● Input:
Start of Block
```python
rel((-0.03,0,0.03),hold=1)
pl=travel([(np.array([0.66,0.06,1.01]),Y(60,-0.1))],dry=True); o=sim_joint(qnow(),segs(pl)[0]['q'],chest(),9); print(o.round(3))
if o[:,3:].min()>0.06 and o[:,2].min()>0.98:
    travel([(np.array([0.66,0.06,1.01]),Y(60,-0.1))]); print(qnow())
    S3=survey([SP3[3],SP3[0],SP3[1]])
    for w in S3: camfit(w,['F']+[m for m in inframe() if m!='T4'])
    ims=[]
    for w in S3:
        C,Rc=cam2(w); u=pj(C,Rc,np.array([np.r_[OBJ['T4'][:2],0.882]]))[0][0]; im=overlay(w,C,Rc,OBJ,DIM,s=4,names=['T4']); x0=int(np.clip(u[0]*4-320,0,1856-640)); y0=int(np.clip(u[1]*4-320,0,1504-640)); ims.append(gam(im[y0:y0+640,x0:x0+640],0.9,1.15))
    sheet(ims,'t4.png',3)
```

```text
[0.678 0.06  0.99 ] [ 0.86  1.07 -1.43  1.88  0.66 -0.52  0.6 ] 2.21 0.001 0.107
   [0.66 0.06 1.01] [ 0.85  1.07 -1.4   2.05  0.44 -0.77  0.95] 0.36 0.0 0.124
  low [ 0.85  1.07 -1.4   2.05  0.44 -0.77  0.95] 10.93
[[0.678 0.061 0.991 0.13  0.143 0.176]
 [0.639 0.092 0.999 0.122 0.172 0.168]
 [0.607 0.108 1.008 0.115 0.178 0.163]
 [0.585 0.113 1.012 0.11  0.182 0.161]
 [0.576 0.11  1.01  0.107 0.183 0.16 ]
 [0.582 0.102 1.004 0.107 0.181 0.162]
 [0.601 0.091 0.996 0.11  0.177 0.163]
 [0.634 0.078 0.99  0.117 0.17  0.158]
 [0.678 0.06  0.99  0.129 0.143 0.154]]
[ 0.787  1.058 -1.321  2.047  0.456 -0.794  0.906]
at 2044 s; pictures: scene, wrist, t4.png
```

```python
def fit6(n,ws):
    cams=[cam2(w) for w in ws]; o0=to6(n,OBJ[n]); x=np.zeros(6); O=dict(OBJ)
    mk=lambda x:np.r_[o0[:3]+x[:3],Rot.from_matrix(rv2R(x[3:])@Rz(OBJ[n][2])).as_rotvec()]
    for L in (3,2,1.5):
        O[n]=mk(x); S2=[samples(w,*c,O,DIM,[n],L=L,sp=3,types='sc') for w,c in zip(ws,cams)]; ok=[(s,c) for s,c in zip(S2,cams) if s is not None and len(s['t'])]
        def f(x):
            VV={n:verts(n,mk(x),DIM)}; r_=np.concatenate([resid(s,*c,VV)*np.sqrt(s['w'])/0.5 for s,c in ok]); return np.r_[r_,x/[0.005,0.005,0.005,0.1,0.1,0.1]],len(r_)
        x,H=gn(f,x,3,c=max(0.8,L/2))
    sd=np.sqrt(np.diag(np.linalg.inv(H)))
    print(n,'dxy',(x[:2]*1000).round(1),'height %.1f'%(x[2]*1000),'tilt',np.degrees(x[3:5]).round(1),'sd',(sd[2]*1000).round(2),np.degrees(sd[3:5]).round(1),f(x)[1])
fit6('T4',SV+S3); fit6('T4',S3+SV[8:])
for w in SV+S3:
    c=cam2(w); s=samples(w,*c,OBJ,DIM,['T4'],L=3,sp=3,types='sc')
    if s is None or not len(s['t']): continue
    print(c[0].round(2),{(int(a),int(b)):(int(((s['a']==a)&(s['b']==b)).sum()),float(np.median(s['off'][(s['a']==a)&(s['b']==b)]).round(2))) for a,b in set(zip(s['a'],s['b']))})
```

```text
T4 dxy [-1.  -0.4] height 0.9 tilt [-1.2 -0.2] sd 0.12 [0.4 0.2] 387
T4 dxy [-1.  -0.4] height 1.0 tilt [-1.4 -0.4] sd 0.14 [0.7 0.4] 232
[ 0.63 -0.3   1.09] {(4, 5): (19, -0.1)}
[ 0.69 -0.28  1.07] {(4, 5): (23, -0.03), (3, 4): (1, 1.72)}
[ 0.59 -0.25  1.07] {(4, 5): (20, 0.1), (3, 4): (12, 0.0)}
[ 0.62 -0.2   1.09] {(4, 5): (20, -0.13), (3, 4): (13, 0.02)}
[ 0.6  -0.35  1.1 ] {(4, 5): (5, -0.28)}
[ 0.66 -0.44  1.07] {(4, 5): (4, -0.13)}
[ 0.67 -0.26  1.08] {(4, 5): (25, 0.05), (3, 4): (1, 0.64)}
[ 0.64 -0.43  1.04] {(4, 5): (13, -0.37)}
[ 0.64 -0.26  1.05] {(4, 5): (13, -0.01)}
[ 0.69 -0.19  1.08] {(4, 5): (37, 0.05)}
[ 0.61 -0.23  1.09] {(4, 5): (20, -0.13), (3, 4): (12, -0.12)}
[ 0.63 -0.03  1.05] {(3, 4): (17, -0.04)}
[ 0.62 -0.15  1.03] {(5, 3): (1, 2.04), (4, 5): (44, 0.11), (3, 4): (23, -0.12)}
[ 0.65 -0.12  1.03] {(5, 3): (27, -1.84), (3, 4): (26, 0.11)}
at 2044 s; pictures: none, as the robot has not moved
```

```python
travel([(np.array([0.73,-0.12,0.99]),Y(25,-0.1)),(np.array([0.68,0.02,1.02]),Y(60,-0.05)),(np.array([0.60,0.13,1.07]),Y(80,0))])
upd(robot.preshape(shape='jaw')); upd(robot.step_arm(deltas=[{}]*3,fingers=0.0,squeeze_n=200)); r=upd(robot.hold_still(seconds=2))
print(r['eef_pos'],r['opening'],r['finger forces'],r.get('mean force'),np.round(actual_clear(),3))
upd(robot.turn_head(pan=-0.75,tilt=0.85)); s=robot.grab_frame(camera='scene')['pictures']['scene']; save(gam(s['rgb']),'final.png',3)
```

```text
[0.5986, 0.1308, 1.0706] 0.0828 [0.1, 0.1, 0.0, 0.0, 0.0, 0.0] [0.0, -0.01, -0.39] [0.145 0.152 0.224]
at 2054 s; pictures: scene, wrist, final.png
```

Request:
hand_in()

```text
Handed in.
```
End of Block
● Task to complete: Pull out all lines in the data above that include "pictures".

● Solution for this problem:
at 2044 s; pictures: scene, wrist, t4.png
at 2044 s; pictures: none, as the robot has not moved
upd(robot.turn_head(pan=-0.75,tilt=0.85)); s=robot.grab_frame(camera='scene')['pictures']['scene']; save(gam(s['rgb']),'final.png',3)
at 2054 s; pictures: scene, wrist, final.png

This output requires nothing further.